Tal y como Dawson había previsto, el submarino ruso huyó tan pronto como supo que había sido descubierto. Y, recordando que él era un oficial de la reserva, y que la obligación para con su país era más importante que cualquier compromiso contraído con un solo estado, el comandante del Marlin no pudo elegir más que un camino. Recogió el proyectil, descongeló a Freda, y puso rumbo a Cacao, previo envío de un mensaje por radio, que provocó gran agitación en el Departamento de Marina e inició una desbandada general de bombarderos hacia el Atlántico. Quizá Iván el Inquisitivo nunca llegó a Vladivostok, después de todo…
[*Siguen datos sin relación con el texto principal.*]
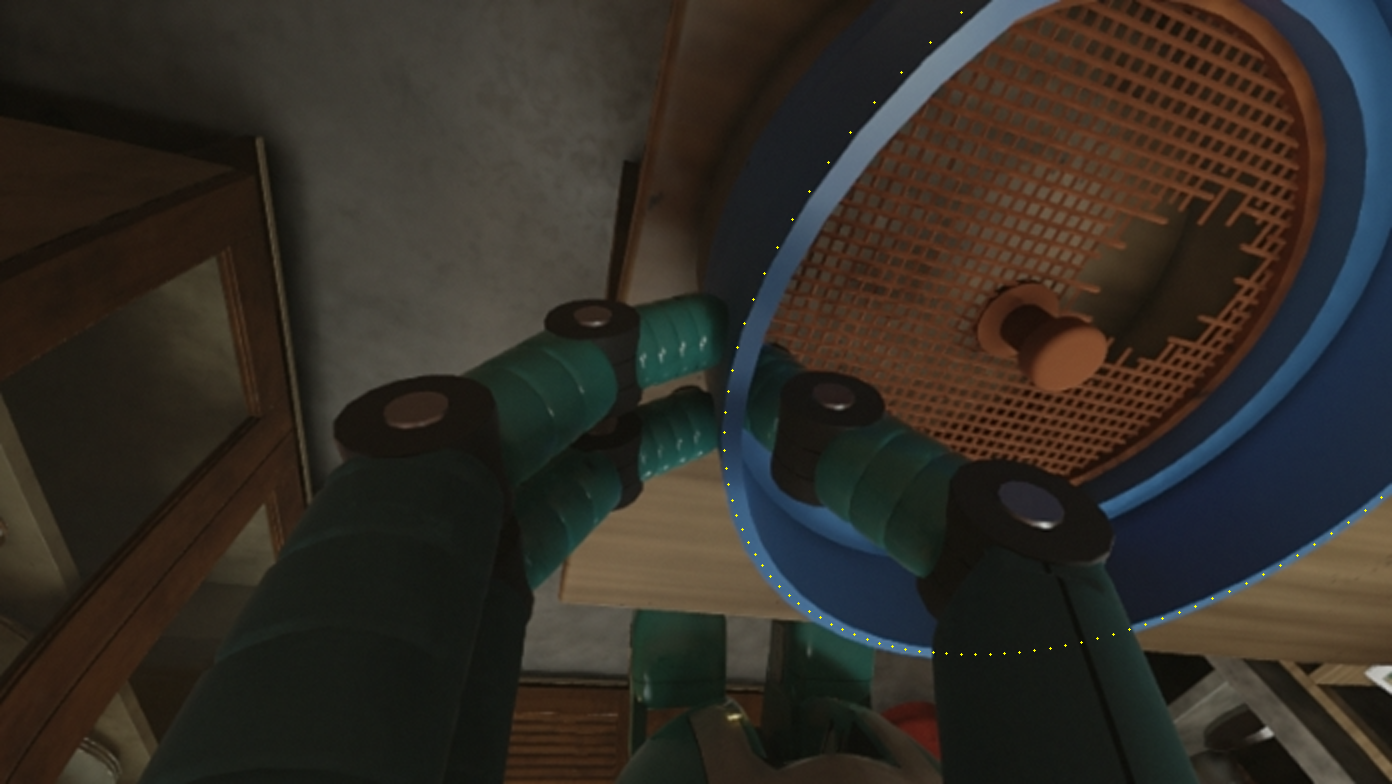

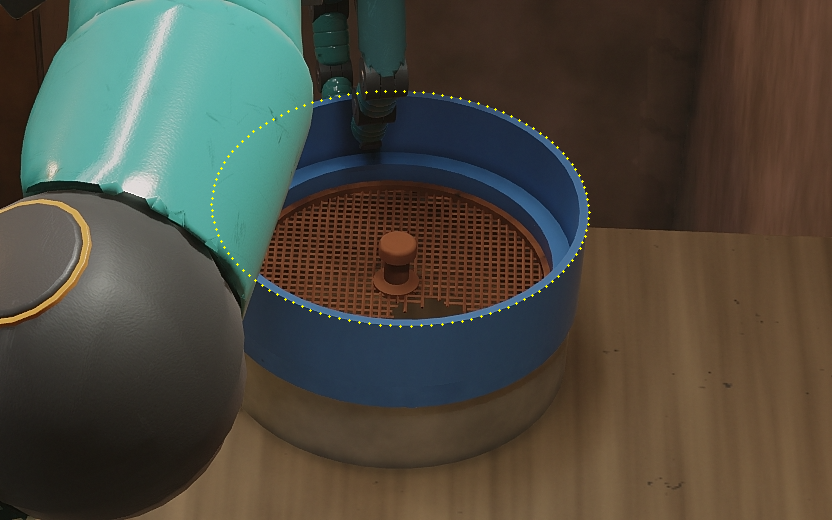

Las explicaciones consiguientes fueron un tanto embarazosas, pero supongo que el rescate del proyectil les parecería tan importante que nadie haría demasiadas preguntas acerca de la guerra privada del Marlin.

La arremetida contra Miami quedó en el olvido, al menos hasta la temporada siguiente. Es agradable saber que ni siquiera los patrocinadores del proyecto, a pesar de haber perdido mucho dinero, quedaron demasiado descontentos. Todos tienen un certificado firmado por el jefe de Operaciones Navales, agradeciéndoles los servicios prestados al país, aunque no se especifica de qué servicios se trata, y provocan tal envidia y confusión entre sus amigos de Los Ángeles, que no se desharían de ellos por nada del mundo…

Pero no debéis creer que el proyecto se ha olvidado por completo; conociendo a los publicitarios americanos, sería impensable. Freda estará inactiva ahora, pero algún día la reanimarán. Todos los planes están a punto, incluyendo detalles mínimos como la presencia casual de una unidad de filmación de Hollywood en la playa de Miami, cuando Freda aparezca en el Atlántico.

Ésta es una de esas historias que no desembocan en un final feliz. Ya han tenido lugar las escaramuzas preliminares, pero el desenlace está aún por llegar. A menudo, me pregunto: ¿Qué medidas tomará Florida contra los californianos cuando descubra lo que han tramado? ¿Alguna sugerencia?